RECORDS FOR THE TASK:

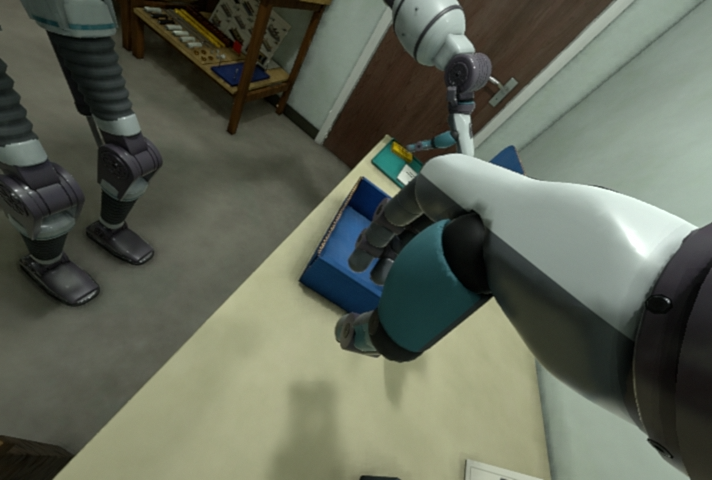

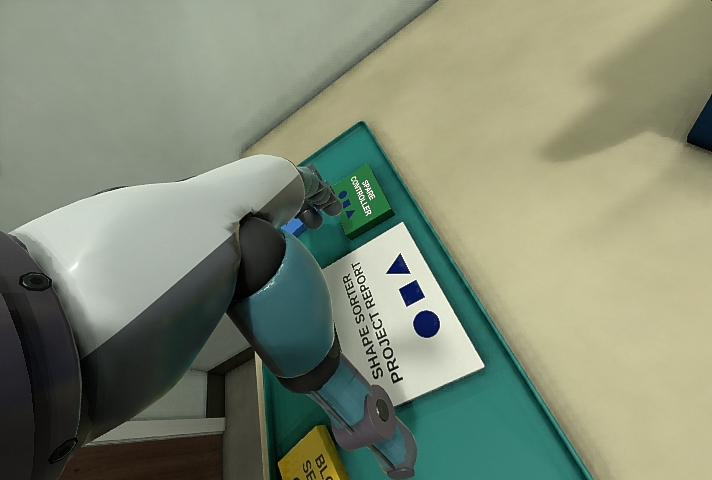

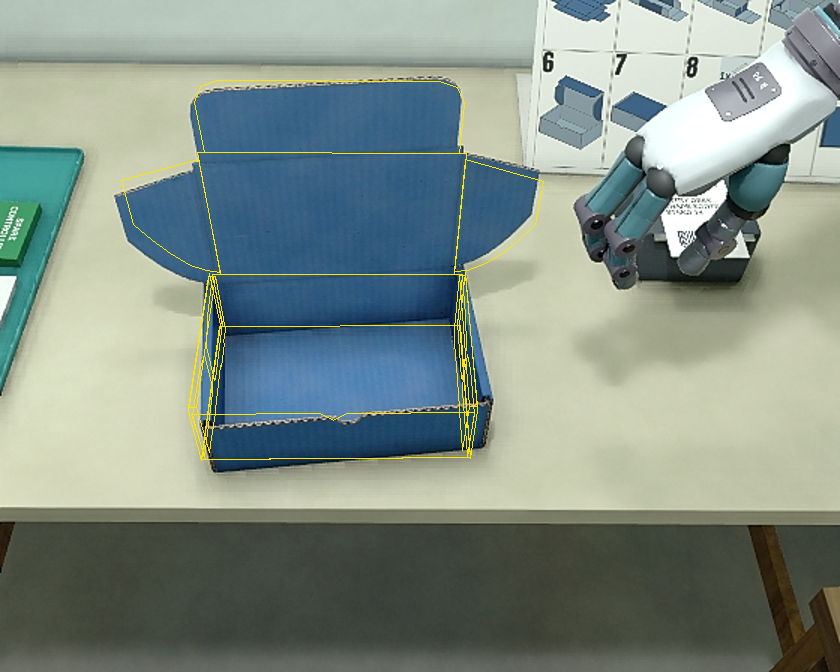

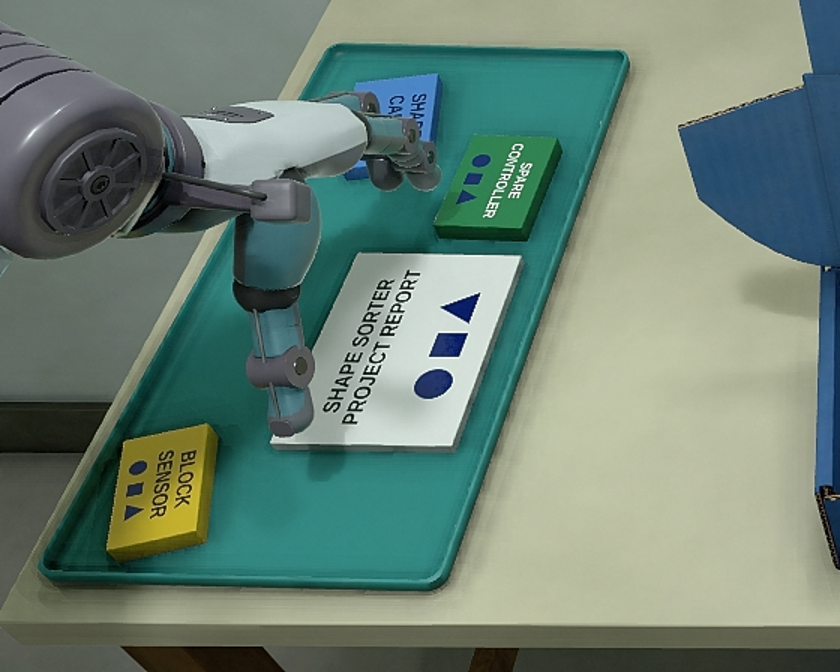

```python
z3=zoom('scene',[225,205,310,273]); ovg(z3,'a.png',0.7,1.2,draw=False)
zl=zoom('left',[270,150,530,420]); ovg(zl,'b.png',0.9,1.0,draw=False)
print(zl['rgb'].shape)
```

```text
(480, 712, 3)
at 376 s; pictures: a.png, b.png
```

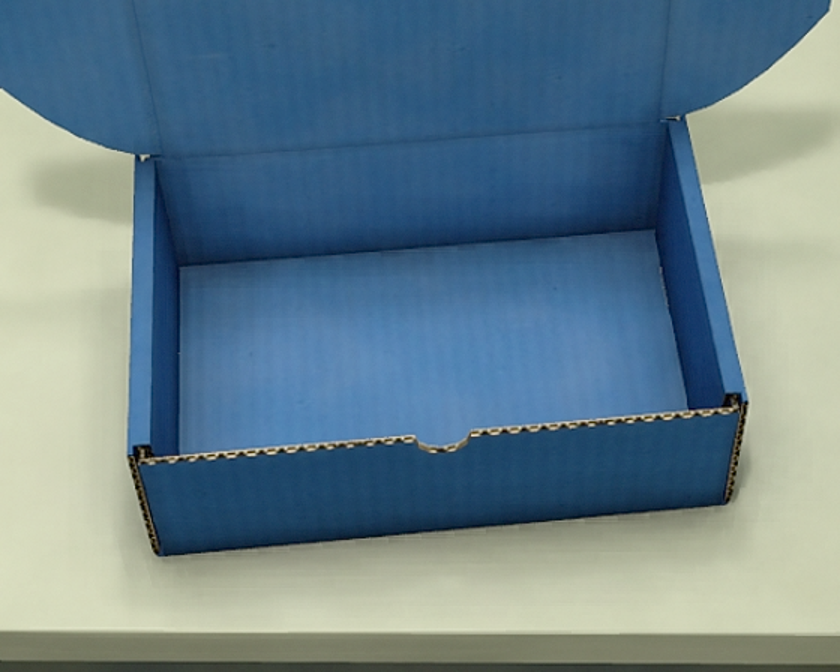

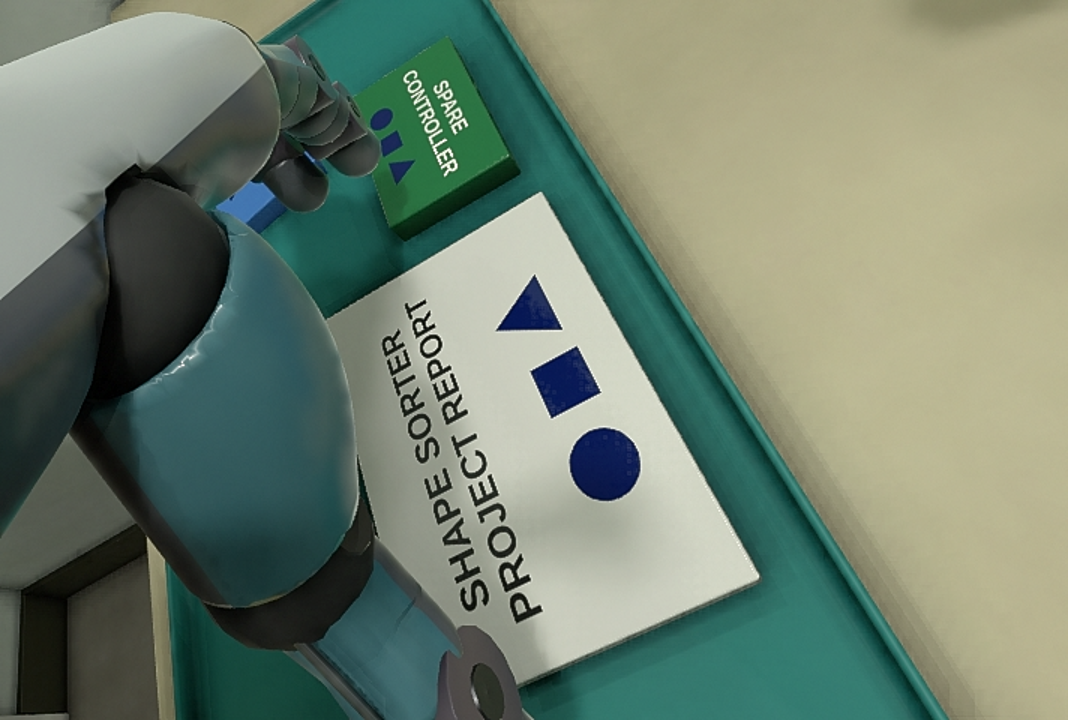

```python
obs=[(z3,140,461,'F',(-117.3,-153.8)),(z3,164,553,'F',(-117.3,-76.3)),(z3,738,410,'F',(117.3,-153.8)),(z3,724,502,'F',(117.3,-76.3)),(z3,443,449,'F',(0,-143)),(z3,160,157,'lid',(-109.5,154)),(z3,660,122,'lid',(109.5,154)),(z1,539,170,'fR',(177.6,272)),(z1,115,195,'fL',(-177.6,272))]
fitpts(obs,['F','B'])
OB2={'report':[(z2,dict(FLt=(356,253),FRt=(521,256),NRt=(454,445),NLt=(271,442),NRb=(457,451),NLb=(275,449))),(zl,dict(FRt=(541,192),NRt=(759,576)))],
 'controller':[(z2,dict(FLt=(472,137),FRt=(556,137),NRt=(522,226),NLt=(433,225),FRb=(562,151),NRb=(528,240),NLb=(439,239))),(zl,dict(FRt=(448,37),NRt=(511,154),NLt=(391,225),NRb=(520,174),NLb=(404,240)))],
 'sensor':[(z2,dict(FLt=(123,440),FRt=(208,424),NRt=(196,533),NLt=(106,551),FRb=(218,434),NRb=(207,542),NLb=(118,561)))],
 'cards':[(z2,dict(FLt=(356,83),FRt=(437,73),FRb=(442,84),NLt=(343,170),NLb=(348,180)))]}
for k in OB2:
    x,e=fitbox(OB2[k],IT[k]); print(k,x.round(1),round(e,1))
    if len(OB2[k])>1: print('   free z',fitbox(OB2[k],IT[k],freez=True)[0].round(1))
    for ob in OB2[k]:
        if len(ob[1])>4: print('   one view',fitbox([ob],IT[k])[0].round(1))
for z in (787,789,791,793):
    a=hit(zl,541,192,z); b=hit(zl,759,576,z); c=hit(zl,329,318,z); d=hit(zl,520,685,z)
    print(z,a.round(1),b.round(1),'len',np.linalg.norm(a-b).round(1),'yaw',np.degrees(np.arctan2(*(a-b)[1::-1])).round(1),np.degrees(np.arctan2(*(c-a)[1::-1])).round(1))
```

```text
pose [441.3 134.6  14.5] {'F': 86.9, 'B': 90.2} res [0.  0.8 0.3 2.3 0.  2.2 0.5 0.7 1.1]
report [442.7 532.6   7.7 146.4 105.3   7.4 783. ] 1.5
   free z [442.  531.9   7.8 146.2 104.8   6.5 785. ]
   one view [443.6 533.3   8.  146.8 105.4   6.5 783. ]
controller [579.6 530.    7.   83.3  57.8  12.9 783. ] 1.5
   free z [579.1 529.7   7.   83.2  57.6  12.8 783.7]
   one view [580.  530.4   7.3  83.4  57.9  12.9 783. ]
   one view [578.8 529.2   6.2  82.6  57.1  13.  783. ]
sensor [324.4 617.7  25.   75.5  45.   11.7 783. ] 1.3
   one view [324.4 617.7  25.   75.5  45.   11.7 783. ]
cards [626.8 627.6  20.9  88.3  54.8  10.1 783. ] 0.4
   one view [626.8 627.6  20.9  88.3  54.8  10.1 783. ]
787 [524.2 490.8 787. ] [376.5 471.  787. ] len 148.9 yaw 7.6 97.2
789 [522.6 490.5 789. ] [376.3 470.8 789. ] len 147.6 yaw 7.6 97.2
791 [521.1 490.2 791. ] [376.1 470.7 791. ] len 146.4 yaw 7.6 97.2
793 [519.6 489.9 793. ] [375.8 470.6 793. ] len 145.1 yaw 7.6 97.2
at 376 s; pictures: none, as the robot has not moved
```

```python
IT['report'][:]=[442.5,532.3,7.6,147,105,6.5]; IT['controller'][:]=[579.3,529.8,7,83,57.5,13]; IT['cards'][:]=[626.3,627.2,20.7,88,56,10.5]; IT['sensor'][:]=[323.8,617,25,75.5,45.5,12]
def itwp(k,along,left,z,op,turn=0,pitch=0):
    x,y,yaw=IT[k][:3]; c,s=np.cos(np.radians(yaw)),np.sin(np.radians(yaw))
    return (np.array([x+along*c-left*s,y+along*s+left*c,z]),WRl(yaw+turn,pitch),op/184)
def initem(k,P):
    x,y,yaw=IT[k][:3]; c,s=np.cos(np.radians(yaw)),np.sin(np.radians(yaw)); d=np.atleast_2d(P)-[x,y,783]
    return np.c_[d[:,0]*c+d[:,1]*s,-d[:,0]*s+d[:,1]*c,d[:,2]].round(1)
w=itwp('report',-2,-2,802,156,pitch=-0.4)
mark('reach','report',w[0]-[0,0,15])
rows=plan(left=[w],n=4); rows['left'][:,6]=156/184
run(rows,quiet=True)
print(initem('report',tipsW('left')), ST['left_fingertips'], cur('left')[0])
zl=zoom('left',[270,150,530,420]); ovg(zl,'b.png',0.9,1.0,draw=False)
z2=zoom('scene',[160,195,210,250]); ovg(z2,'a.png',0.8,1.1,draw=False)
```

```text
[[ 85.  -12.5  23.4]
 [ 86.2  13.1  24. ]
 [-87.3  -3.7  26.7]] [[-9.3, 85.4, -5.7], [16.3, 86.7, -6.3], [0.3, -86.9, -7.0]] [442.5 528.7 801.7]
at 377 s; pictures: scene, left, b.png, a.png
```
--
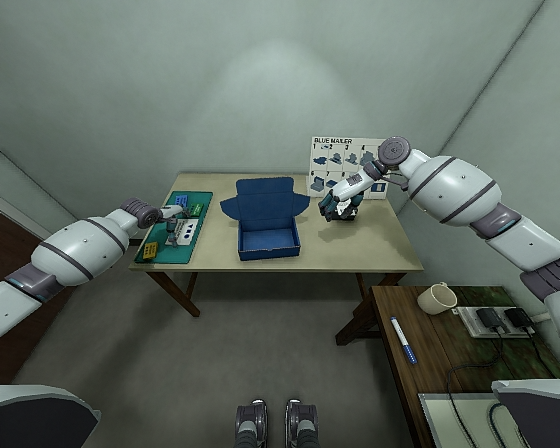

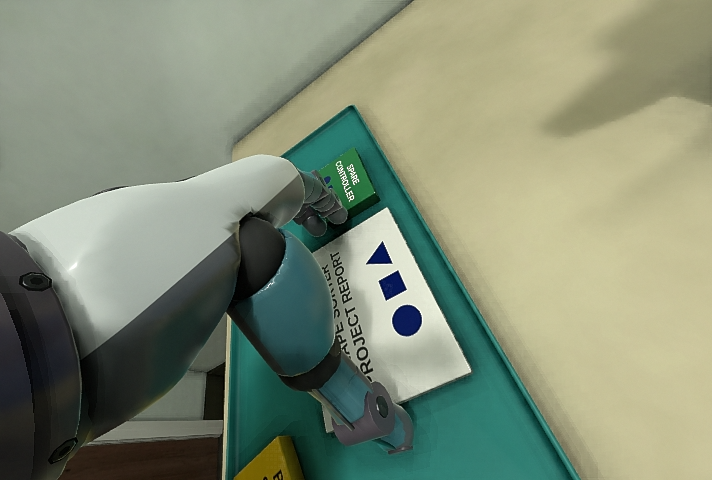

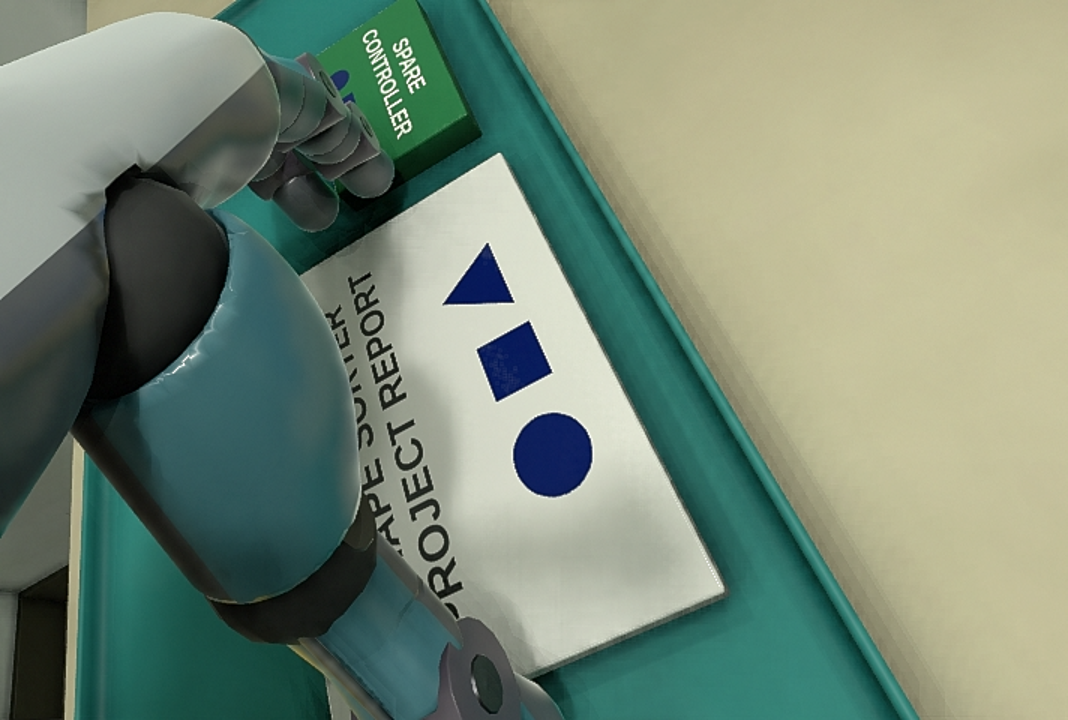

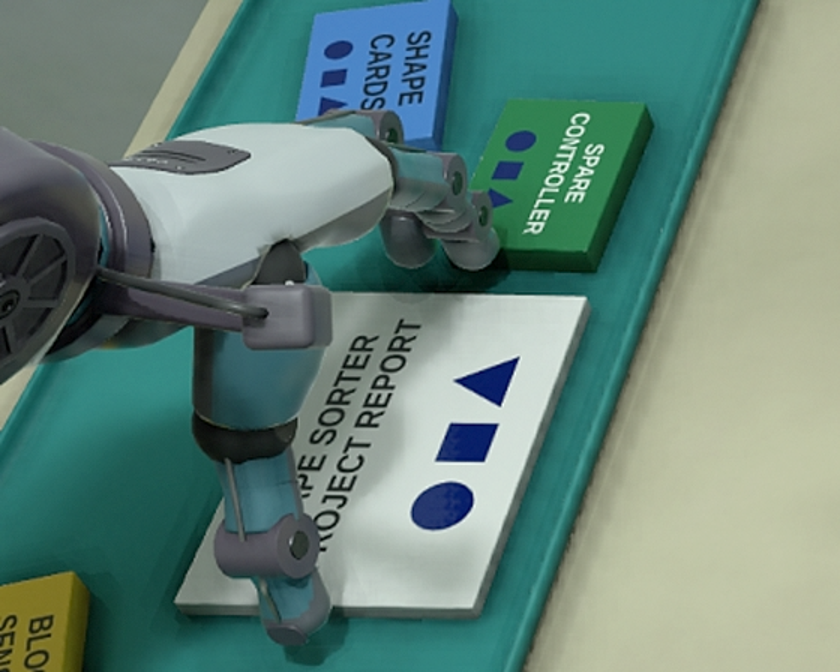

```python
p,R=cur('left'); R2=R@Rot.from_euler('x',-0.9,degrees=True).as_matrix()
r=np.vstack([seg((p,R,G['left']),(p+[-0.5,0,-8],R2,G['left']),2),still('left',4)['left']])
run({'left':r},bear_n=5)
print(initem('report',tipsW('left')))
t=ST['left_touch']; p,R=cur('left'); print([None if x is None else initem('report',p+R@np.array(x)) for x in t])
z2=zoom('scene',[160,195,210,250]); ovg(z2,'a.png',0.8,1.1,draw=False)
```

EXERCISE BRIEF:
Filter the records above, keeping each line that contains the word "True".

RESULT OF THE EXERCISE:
    if len(OB2[k])>1: print('   free z',fitbox(OB2[k],IT[k],freez=True)[0].round(1))
run(rows,quiet=True)
p,R=cur('left'); R2=R@Rot.from_euler('x',-0.9,degrees=True).as_matrix()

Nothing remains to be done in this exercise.